When asked about concerns tax experts raised about Uber’s sales and delivery tax policies, a spokesperson for Uber responded with the following statement:
“We collect sales tax on delivery fees where required, with particular attention to recently enacted marketplace facilitator laws. Although California has enacted similar legislation, there is an exception for delivery network companies. Accordingly, we do not believe it is appropriate for Uber Eats to collect sales tax on delivery fees from our users in California at this time. We are deeply committed to compliance, which includes ongoing assessment of developments in local legislation and state-issued guidance.”
DoorDash (which also owns Caviar) declined to comment.
In a statement to Recode, Postmates said it is in compliance with all regulations and tax laws in jurisdictions where it operates, and that it is “[w]orking with lawmakers across markets, both to ensure our operations remain consistent with evolving state-by-state guidance on the tax code, and to balance the unique nature of on-demand products with the goal of ensuring taxable revenues are always collected by the state.”
Grubhub, meanwhile, maintains that it’s in the right for collecting these sales taxes and denied that the food delivery app business models exempt companies from these collections.
“We have been audited by multiple states, multiple times, and in every case we were required to collect and remit sales tax on delivery fees,” said Grubhub’s CEO Matt Maloney.
The threat of regulation
In recent years, local lawmakers have increasingly scrutinized the tech industry. For example, more states are now charging sales tax on products that are purchased online. That’s because of a June 2018 Supreme Court Ruling, South Dakota v. Wayfair, which gave states the rights to demand more tax revenue from online companies that sell goods in their state, even if those companies don’t have a physical location in the area.
California politicians told Recode that they’re also thinking about how the gig economy collects taxes.
“I’m concerned about what appears to be a pattern of activity of these gig companies to not even find out what they should be doing by law,” said California Assemblywoman Lorena Gonzalez, who authored the landmark labor legislation AB 5 that legally pressures companies like Uber and Lyft to reclassify contractors as employees. “It’s unfair competition. If you have a Dominos, for example, that is abiding by the rules, they’re taking the appropriate sales tax out, they’re not going to be able to compete with an app that’s doing all those things.” Dominos is one of the only major pizza chains that does its own delivery, independent of food delivery apps.

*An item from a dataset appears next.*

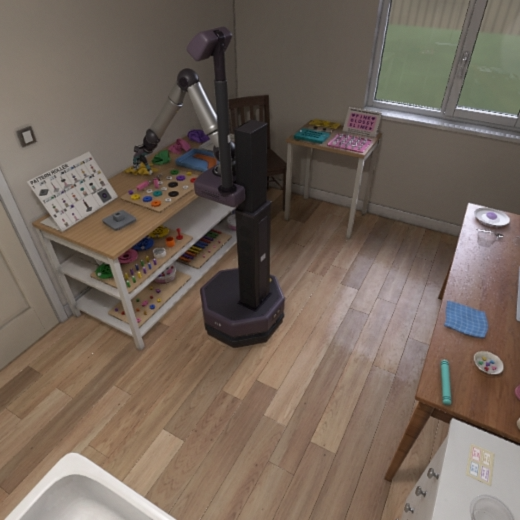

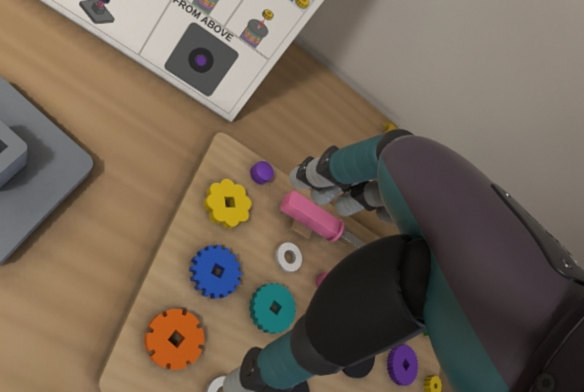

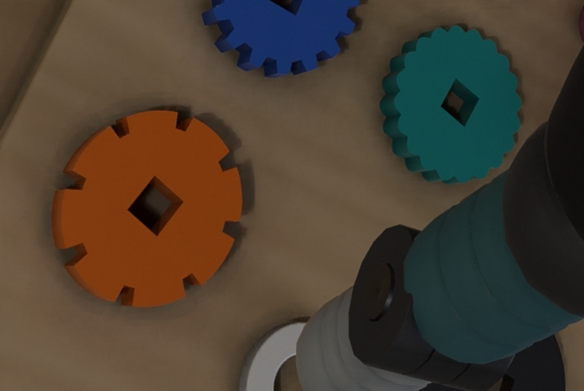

If there’s a lesson to be learned by food delivery startups from tech successes of the past, it’s that creatively interpreting outdated regulations can help them get ahead. Amazon largely skipped out on collecting sales tax for third-party seller products until a few years ago when it was facing state regulations to do so — but by then it was already the top online retailer. Uber ignored licensing rules in many states but became the leading ride-hail company in the meantime. And Airbnb delayed its obligation to collect taxes and enforce zoning rules by suing several cities where it operated.
In all those fights, regulators were slow to keep up with tech companies, which took advantage of that to quickly become market leaders, meaning they could afford costly legal battles. But in an era when tech is facing a reckoning with the public and increased political scrutiny, that might change, and regulators may start applying stricter rules to companies like DoorDash and Postmates.